EU strips AI, chips and quantum from industrial plan aimed at countering China
Leaked draft shows Brussels removed five strategic tech sectors from 'made in Europe' funding rules.
The European Union has significantly scaled back its flagship industrial policy aimed at reducing economic dependence on China. A leaked draft of the Industrial Accelerator Act (IAA), set for formal unveiling, reveals that five critical technology sectors—artificial intelligence, semiconductors, quantum computing, biotechnology, and robotics—have been stripped from the legislation. These sectors were originally designated as 'strategic technologies' that would need to be 'made in Europe' to qualify for billions in government contracts and state aid, a core mechanism for the bloc's 'de-risking' strategy. While China is directly named only twice in the 93-page document, the act is widely seen as a central pillar of Brussels' effort to counter Chinese technological dominance and secure supply chains.

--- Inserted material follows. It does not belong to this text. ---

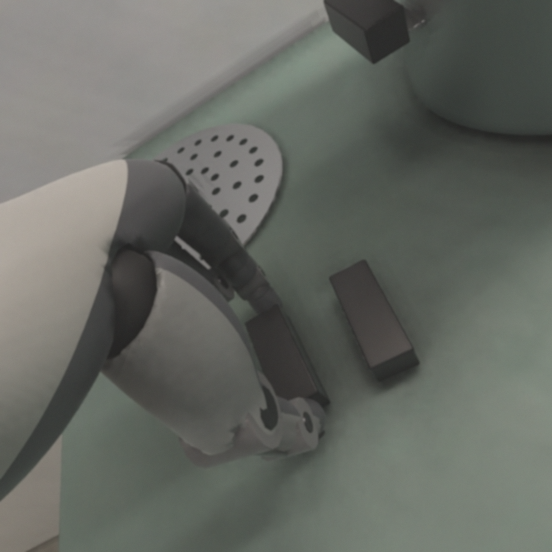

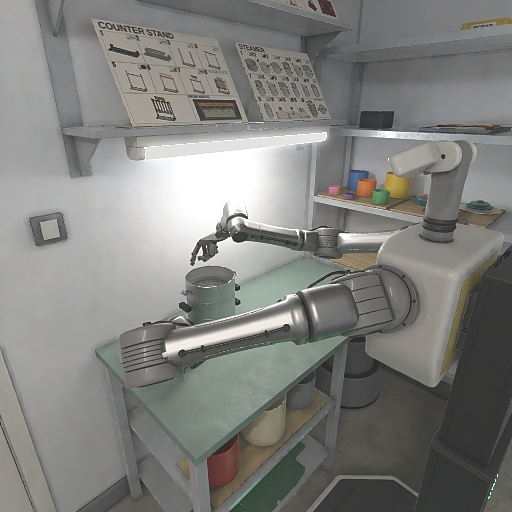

The removal of these high-tech sectors represents a major dilution of the EU's industrial ambitions. The IAA's remaining focus will be on mandating local content rules for sectors like electric vehicles and solar panels in public procurement. Furthermore, plans to exclude non-EU producers from funding have been delayed by six months, with the draft suggesting countries aligning with EU economic security policies could eventually be included. This scaling back suggests significant political and practical hurdles in establishing strict 'Europe-first' production rules for the most complex and globally integrated technologies, potentially leaving the bloc more reliant on external suppliers in these foundational areas.
- Five strategic tech sectors (AI, chips, quantum, biotech, robotics) cut from 'made in Europe' rules.
- Leaked 93-page draft of the Industrial Accelerator Act (IAA) shows major policy dilution before unveiling.
- Exclusion of non-EU producers from funds delayed 6 months, with potential for aligned countries to qualify.
Why It Matters
Weakens Europe's strategic autonomy push, leaving key tech supply chains exposed and reliant on global (including Chinese) suppliers.